Na contra mão

Sempre, sempre na minha vida eu nadei contra a correnteza. Eu nunca tive condições e estudar em uma escola particular, e esse era meu grande sonho. Eu concluí o colegial em escola do estado. Em compensação, minha querida mãezinha, na verdade minha avó (DEP) pagou um curso de inglês para mim. Em três semestres consecutivos ganhei o diploma de melhor aluna de todas as escolas da cidade de São Paulo (naquela época as escola de inglês tinha um único dono, hoje elas são filiais). Bem, com isso acabei ganhando uma bolsa de estudos para continuar o curso. Mesmo com toda dificuldade para concluir, pois conforme os livros iam avançando, os alunos iam desistindo e as turmas se fechavam. Tive que mudar de Campus várias vezes até parar em Santana e concluir lá. Quando estava no último ano, um professor meu , no final da aula, me chamou e perguntou se eu tinha interesse em lecionar lá. Disse que sim, e ele me explicou o procedimento. Pagavam muito mal, mesmo assim eu topei, mas quando cheguei ao lugar onde seria entrevistada, obviamente depois de algumas provas, fiquei chocada, e pensei que jamais conseguiria uma vaga. Ali estavam pessoas bem mais velhas que eu, com experiência, viagens internacionais, cursos em Nova York e Londres... quase chorei naquela maldita salinha de espera, na verdade ali era uma "vanity fair", uma feira das vaidades... Não sabia que nada daquilo iria contar na hora da dinâmica. Todos aqueles que mais levantavam suas crinas eram os que mais envergonhados ficaram na dinâmica! Relutado saiu no dia seguinte: Eu tinha sido aprovada para o treinamento! Fiquei feliz, pois eu imaginava que a minha chance era zero, por não ter nada daquilo que meus colegas tinham...Comecei a trabalhar lá. Eu saí do nada para lecionar numa grande escola de inglês (pelo menos na época era assim). Eu ouvia pessoas dizendo que eu não iria longe, pois eu não poderia passar de uma recepcionista de alguma transportadora do Parque Novo Mundo. Imaginem só, essa aí, que não tem nada, que não tem educação! Não vai durar esse seu sonho!

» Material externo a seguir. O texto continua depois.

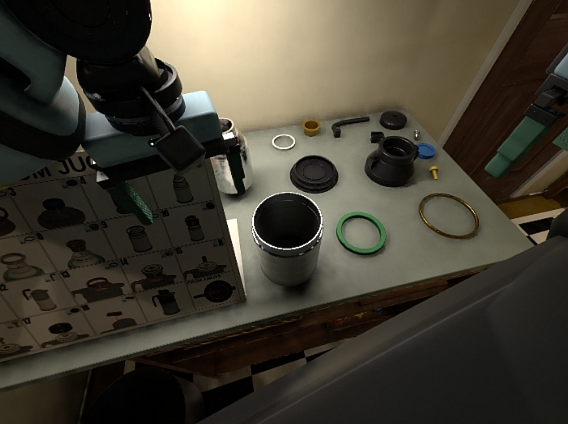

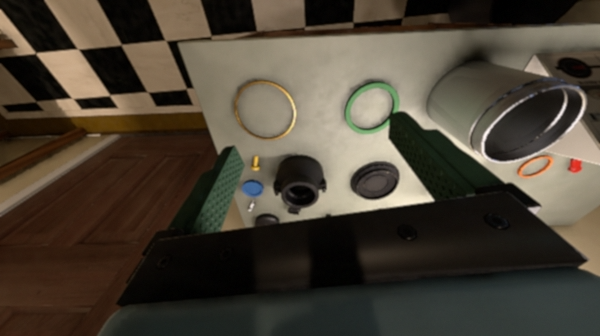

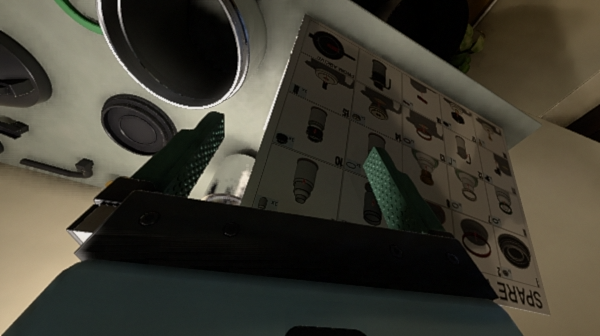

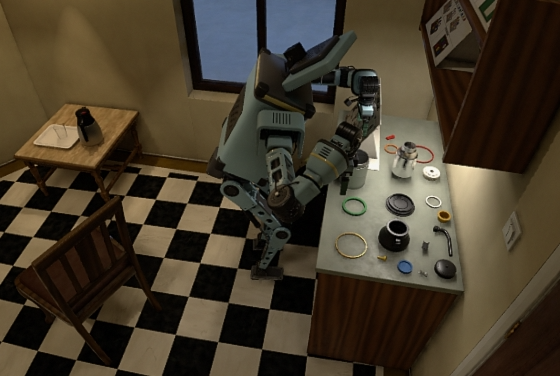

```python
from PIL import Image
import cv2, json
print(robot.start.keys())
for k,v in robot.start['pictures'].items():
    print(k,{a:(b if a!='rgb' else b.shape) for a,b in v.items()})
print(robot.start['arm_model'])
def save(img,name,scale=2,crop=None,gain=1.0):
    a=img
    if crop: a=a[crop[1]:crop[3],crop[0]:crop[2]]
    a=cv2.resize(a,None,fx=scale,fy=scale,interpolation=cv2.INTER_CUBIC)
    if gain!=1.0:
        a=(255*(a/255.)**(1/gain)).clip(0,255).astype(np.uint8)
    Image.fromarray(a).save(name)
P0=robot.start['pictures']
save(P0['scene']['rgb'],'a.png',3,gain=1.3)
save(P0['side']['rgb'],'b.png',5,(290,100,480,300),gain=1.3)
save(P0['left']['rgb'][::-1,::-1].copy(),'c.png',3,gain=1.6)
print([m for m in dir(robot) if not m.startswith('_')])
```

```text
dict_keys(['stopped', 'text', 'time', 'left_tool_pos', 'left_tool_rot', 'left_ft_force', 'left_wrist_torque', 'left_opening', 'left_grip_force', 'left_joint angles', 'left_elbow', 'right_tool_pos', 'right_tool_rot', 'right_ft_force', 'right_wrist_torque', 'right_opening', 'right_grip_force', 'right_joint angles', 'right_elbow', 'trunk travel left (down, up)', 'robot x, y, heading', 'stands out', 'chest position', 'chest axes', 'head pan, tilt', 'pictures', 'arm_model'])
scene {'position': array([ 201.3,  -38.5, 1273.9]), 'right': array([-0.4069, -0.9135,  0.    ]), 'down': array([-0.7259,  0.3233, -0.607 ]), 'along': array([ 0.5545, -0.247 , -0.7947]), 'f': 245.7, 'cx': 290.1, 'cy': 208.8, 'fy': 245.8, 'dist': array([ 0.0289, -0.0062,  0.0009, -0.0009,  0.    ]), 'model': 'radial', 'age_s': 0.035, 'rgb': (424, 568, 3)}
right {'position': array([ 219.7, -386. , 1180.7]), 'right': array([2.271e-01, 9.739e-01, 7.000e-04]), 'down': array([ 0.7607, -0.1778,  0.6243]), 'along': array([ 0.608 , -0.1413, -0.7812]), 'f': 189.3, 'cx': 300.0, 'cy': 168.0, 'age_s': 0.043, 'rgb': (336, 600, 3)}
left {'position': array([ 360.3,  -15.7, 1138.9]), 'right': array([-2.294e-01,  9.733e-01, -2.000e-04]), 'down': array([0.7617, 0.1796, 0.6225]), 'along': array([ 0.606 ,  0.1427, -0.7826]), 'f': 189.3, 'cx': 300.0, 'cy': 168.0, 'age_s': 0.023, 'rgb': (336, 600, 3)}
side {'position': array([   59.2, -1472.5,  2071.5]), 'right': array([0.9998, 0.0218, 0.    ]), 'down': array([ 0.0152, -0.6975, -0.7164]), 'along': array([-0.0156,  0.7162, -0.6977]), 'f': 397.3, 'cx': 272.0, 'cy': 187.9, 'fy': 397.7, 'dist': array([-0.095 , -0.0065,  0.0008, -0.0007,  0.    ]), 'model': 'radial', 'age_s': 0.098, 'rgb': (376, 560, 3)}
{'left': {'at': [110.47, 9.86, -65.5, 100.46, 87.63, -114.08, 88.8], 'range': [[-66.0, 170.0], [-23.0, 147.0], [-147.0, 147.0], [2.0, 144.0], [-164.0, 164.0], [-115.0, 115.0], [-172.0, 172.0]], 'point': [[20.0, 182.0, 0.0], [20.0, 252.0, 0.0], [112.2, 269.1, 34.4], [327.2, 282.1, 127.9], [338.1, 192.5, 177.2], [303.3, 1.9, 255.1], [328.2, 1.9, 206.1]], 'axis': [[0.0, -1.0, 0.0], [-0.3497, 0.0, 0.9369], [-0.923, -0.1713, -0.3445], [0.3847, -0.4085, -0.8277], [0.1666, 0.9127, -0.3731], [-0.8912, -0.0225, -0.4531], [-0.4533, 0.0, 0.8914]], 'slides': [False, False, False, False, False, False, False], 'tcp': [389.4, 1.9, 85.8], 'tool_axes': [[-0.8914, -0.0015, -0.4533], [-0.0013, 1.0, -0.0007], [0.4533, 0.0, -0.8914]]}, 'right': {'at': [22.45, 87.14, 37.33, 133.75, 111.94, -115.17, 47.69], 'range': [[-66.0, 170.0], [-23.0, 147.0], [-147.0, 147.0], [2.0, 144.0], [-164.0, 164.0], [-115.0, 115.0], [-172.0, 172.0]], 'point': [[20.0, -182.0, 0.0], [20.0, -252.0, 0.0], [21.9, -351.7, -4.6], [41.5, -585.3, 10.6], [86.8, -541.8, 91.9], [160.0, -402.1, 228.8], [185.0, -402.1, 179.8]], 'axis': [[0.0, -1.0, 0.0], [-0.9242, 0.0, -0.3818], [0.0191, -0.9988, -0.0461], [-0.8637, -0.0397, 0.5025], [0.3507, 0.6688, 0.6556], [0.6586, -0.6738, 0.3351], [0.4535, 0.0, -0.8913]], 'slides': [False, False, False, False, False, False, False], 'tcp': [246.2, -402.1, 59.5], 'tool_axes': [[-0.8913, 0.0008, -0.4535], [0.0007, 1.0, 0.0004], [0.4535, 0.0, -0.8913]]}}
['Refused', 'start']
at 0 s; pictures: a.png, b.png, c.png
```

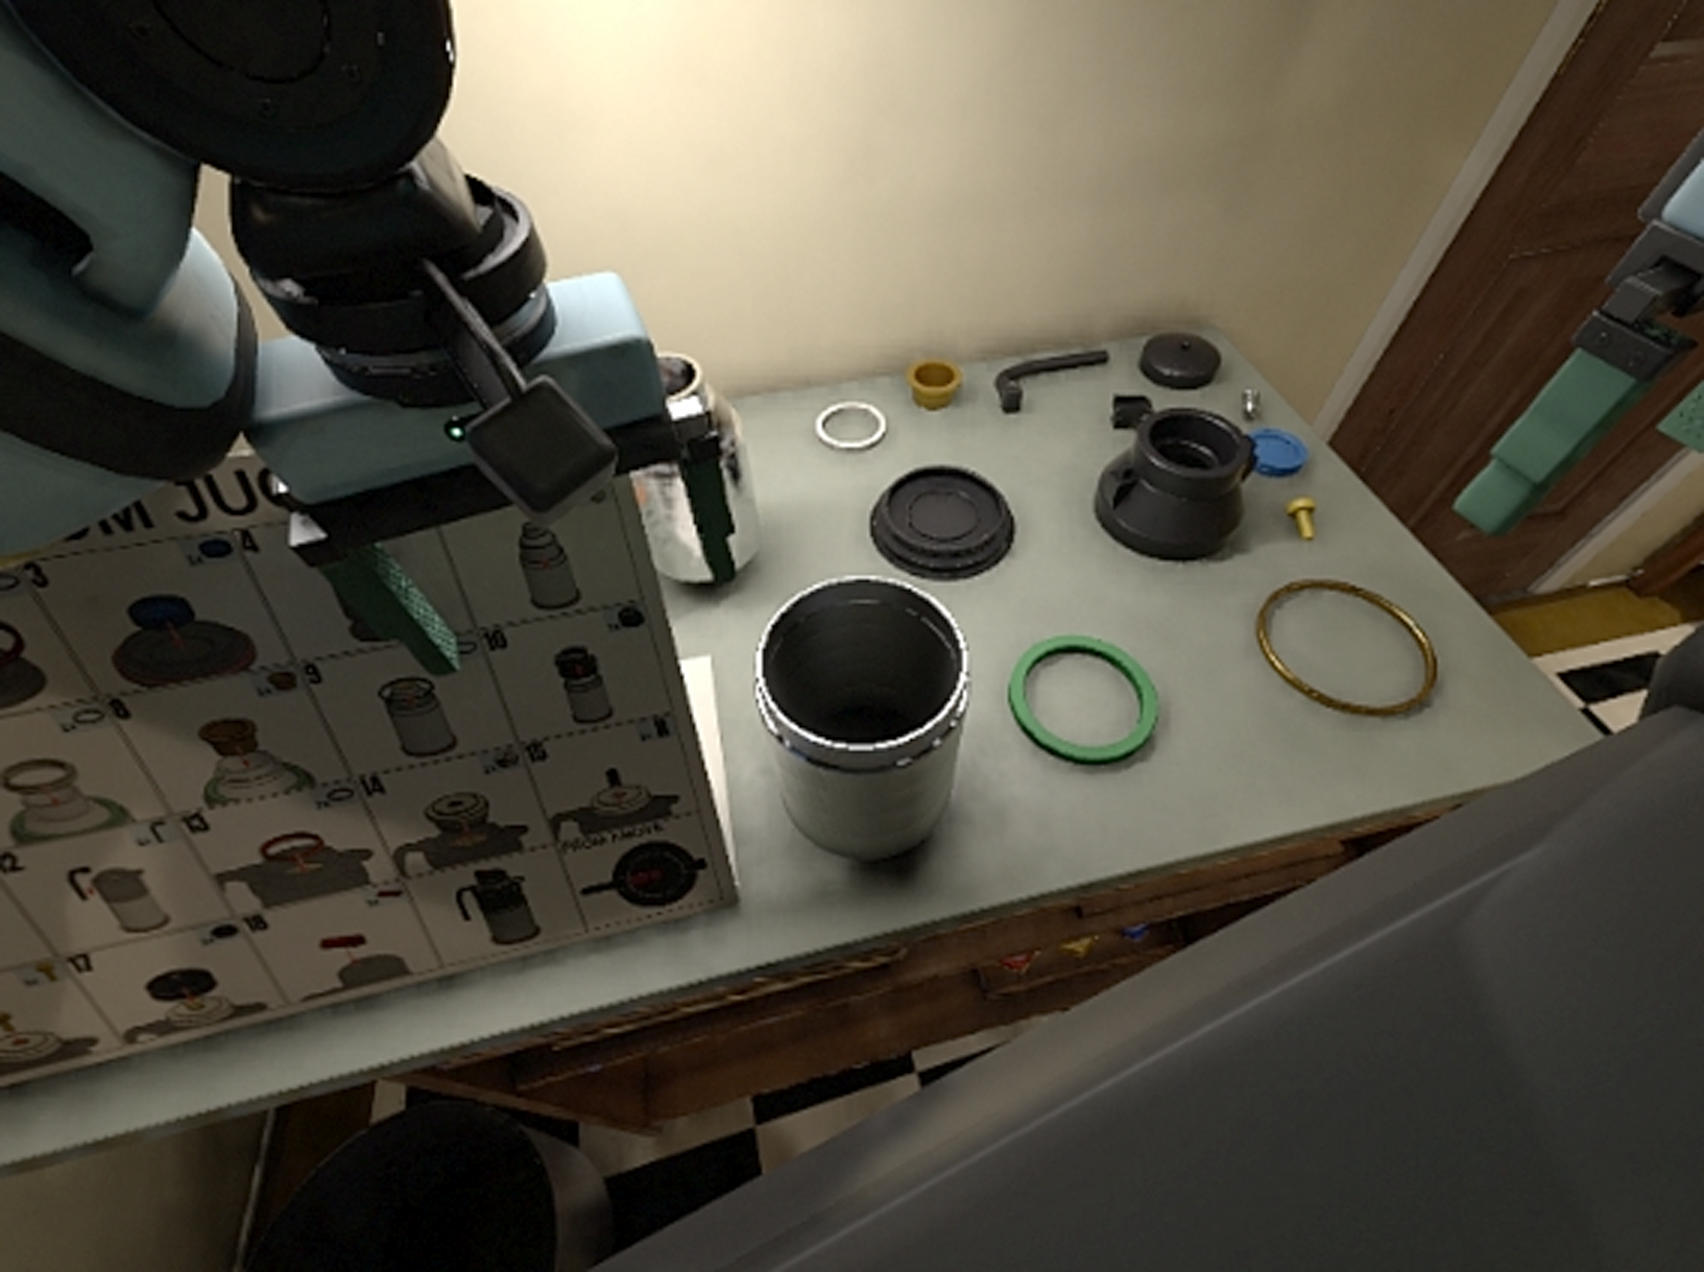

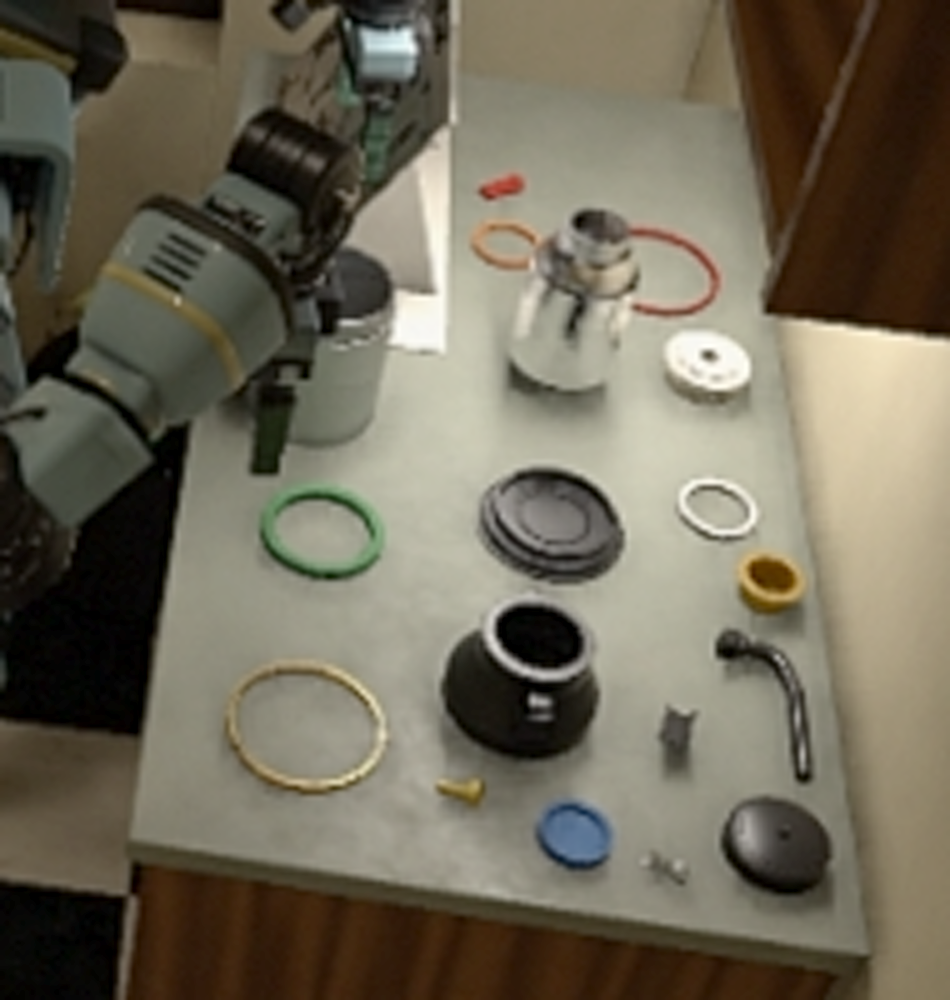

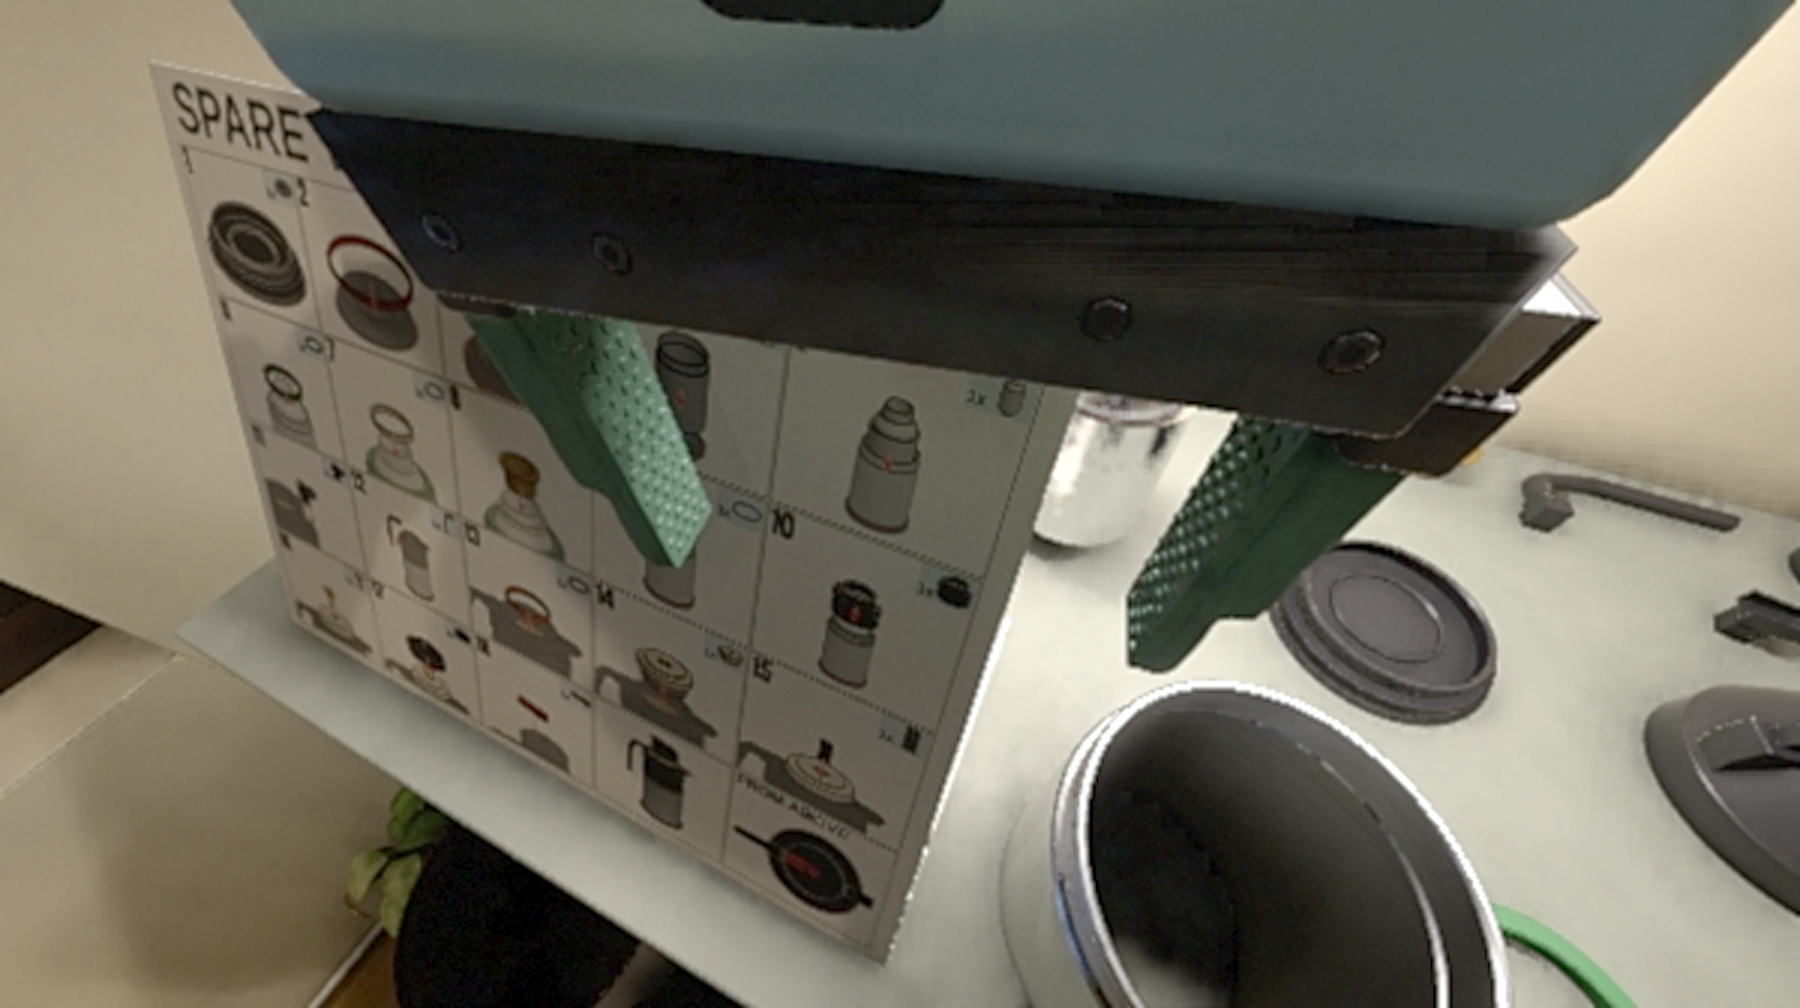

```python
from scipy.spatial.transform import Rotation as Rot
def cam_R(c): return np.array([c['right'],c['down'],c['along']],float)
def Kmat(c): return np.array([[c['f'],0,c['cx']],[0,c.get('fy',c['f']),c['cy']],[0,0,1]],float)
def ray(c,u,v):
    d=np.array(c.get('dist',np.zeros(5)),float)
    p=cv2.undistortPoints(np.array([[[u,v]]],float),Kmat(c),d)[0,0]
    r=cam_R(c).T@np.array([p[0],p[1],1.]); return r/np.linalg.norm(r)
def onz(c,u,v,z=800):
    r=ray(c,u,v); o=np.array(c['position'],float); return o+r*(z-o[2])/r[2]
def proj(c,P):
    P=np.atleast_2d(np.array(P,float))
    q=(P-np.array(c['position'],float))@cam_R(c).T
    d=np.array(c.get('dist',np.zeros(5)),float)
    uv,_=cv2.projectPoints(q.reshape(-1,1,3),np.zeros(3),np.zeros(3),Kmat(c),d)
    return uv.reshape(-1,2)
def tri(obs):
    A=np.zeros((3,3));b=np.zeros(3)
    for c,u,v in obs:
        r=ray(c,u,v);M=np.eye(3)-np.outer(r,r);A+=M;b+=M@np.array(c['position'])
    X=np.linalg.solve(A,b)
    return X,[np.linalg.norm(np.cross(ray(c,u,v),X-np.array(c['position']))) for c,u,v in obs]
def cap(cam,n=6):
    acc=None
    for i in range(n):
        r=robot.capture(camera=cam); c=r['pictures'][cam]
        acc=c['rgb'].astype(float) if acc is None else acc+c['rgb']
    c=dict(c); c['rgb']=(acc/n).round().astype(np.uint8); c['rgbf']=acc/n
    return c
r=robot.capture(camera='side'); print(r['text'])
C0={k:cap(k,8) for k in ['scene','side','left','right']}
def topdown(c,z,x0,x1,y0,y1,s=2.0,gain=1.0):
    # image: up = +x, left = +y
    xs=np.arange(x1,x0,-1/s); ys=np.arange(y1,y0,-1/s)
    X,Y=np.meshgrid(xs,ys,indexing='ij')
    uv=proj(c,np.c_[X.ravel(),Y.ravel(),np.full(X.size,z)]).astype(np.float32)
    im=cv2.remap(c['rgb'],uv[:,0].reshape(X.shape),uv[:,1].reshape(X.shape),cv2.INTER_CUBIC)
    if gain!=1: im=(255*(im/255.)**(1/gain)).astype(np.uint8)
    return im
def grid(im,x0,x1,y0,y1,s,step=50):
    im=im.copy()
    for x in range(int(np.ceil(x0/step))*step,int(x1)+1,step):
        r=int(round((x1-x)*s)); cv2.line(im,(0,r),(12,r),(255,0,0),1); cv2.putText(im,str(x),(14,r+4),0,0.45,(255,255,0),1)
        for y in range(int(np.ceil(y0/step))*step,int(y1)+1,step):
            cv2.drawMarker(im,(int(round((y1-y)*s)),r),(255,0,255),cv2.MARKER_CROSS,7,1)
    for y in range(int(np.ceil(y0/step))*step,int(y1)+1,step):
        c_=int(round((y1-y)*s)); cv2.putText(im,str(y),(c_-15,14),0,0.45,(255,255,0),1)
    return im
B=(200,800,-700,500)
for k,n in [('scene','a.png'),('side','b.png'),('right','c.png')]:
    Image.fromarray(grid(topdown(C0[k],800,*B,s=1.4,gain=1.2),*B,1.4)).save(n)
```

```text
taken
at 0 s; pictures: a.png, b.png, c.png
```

Pois não é que vinguei e permaneci na escola por alguns anos, até que um dia, já formada em letras (pois é, também bolsista), tive uma proposta muito boa,de trabalhar em um laboratório de línguas com o público de letras em uma grande Universidade. Como sempre, não tenho nada a perder, fui. Novamente ouvi chiados de pessoas dizendo que aquele emprego era uma merda, ou que eu não tinha capacidade pois era muito nova entre outros maldizeres. Trabalhei lá até o dia que o laboratório fechou-se, em 2005. Entrei lá com apenas 20 anos, uma responsabilidade imensa encarar pessoas muito mais velhas que eu, alunas que me subjugavam por minha aparência juvenil. Pois bem, fiquei triste e desempregada, mas a mesma universidade abriu uma vaga para professor de Inglês Instrumental. E eu, mal sabia o que raios era esse tal de instrumental. Meu ex-chefe me indicou para o cargo. Fui até o diretor do curso que olhou meu currículo e disse que a vaga era minha. E só de pensar quantas e quantas pessoas haviam se submetido a testes para a tal vaga, eu entrei assim, de boa... muito provavelmente pelas boas palavras de meu ex-chefe.Novamente, eu, uma menina de 25 anos, com aparência de 18 (eram o que falavam de mim por lá), teve de enfrentar salas e salas cheias de alunos, cada sala com aproximadamente 80 pessoas. Lá estava a própria insegurança fingindo ser a pessoa mais segura do mundo (se assim não fizesse, perderia toda a minha "moral" com a sala, isso a gente aprende com alguns anos de magistério).

E hoje, divagando sobre a minha vida profissional, penso que eu jamais poderia ter chegado onde cheguei, jamais. Uma semi-analfabeta, saída de uma escola pública falida, eu, que comia macarrão naqueles pratinhos azuis e tomava leite com achocolatado também nas canequinhas azuis. Não! eu fiz tudo errado. Eu deveria ter permanecido na minha condição. Não devia ter quebrado essas barreiras que a natureza me impôs, deveria ter procurado um emprego numa transportadora... quem sabe hoje teria uns 3 filhos e um monte de roupa suja para lavar... quem sabe eu não teria tempo de ler filosofias baratas.